TERNATE (kalesang) – Kementerian Perhubungan Direktorat Jenderal Perhubungan Laut Kantor Kesyahbandaran dan Otoritas Pelabuhan (KSOP) Kelas II Ternate mengeluarkan pemberitahuan.
Pemberitahuan tersebut tertuang dalam Nomor: UM.003/3/7/KSOP.TTE-2023 yang ditujukan kepada sejumlah para pimpinan perusahaan pelayaran, nahkoda kapal, pemilik kapal, Danpos serta masyarakat yang menggunakan jasa laut.
Isi pemberitahuan tersebut menindaklanjuti prakiraaan cuaca dari Badan Meteorologi Klimatologi dan Geofisika (BMKG) Kelas I Sultan Baabullah Ternate yang dikeluarkan pada Selasa (14/2/2023).
Baca Juga: Kasus Dugaan Pemerkosaan Anak 14 Tahun di Kepulauan Sula Masih Diproses
“Perihal peringatan dini gelombang tinggi (early warning) yang berlaku mulai tanggal 14 Februari 2023 sampai dengan waktu yang belum ditentukan.” Ucap KSOP Ternate, Capt Alexander Seleng Allokendek dalam pemberitahuannya.
Alexander mengatakan, tinggi gelombang mencapai 2.5 – 4 meter (rough sea) dan dengan kecepatan angin sampai 20 knot yang berpeluang terjadi di perairan Jailolo, Loloda, Morotai, Bacan, Obi, Sanana, Batang Dua, Bitung dan Manado.
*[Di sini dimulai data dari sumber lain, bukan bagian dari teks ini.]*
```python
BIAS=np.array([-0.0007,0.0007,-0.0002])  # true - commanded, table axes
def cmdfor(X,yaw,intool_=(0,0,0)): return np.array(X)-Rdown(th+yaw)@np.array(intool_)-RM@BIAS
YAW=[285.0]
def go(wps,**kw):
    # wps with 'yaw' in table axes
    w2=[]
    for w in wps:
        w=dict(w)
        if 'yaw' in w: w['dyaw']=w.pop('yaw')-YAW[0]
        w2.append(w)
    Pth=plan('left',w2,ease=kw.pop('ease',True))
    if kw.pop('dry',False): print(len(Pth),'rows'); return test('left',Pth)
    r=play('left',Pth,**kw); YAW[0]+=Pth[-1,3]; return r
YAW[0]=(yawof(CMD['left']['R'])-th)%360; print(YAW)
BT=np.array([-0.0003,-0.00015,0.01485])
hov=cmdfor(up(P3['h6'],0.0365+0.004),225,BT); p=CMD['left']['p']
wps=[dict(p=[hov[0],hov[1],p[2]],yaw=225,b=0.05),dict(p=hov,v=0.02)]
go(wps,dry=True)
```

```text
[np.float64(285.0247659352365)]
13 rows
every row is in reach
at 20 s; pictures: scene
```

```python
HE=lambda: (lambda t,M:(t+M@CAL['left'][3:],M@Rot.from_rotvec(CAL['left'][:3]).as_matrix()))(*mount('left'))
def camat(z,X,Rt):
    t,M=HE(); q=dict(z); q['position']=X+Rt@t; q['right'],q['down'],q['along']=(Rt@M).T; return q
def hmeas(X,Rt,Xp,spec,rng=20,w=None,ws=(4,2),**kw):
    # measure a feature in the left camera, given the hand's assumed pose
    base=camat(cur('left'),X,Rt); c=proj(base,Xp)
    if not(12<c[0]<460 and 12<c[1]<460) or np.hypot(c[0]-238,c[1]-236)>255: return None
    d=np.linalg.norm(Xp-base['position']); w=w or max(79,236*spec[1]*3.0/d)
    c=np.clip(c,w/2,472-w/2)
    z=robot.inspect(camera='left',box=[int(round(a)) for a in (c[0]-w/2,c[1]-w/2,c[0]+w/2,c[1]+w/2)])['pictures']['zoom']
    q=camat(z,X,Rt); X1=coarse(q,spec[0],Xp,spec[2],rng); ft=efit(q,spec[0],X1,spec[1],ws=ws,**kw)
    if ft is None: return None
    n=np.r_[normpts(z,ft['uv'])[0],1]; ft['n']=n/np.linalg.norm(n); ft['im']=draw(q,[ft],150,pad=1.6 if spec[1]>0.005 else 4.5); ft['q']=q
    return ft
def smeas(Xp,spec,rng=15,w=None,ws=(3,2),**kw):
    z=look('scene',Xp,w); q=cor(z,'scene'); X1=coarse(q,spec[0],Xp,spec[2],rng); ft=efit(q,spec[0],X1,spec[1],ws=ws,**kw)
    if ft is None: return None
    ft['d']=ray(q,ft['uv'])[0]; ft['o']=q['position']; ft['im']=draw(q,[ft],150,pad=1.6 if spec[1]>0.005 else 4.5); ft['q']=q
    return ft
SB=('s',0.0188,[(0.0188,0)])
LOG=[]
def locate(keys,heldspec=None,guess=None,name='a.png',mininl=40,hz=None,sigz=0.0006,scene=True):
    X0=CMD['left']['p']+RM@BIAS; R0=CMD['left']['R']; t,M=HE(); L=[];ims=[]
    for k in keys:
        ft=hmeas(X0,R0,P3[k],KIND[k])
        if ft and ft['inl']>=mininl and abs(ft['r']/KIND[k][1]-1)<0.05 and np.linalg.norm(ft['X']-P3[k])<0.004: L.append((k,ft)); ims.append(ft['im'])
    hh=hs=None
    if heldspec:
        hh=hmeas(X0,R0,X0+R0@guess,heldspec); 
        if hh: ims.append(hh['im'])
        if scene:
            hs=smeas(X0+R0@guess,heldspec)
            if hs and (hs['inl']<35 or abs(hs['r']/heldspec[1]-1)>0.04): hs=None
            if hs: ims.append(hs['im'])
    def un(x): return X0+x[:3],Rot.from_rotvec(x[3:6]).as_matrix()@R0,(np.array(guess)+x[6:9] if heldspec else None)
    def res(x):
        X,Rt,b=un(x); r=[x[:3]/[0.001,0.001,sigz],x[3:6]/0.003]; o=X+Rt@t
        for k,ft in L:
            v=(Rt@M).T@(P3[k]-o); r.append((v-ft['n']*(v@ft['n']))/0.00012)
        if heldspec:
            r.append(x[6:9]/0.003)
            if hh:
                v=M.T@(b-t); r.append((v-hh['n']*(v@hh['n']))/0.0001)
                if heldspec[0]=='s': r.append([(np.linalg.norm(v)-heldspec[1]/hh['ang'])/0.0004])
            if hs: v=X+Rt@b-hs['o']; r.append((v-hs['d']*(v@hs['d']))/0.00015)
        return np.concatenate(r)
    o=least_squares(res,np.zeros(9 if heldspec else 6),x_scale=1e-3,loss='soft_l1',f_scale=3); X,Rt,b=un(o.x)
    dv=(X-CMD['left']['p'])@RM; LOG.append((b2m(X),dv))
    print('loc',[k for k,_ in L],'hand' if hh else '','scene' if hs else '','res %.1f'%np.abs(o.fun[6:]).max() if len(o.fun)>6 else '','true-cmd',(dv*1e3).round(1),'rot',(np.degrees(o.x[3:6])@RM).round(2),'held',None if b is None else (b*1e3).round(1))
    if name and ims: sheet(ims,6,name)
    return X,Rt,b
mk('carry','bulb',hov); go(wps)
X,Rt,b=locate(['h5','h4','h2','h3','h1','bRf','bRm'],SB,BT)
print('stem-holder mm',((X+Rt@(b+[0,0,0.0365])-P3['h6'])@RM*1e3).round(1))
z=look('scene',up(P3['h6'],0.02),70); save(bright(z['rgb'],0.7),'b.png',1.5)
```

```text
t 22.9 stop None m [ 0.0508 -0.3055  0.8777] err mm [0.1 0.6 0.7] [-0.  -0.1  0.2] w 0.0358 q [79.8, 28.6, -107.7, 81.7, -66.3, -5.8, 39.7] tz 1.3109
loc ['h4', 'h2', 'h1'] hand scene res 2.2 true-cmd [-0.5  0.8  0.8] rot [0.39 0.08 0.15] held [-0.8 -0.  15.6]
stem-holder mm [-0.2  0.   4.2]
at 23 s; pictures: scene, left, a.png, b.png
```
Berkaitan dengan itu, lanjutnya, untuk mengantisipasi terjadinya korban jiwa dan harta benda di laut, maka KSOP Kelas I Ternate menunda sementara keberangkatan kapal-kapal penumpang lokal/ferry, Perintis, Landing Craft Tank (LCT), SPOB, dan kapal-kapal rakyat.
“Terutama rute Ternate tujuan Jailolo, Loloda, Morotai, Pulau Bacan, Obi, Sanana, Batang Dua, Bitung dan Manado.” Pungkasnya.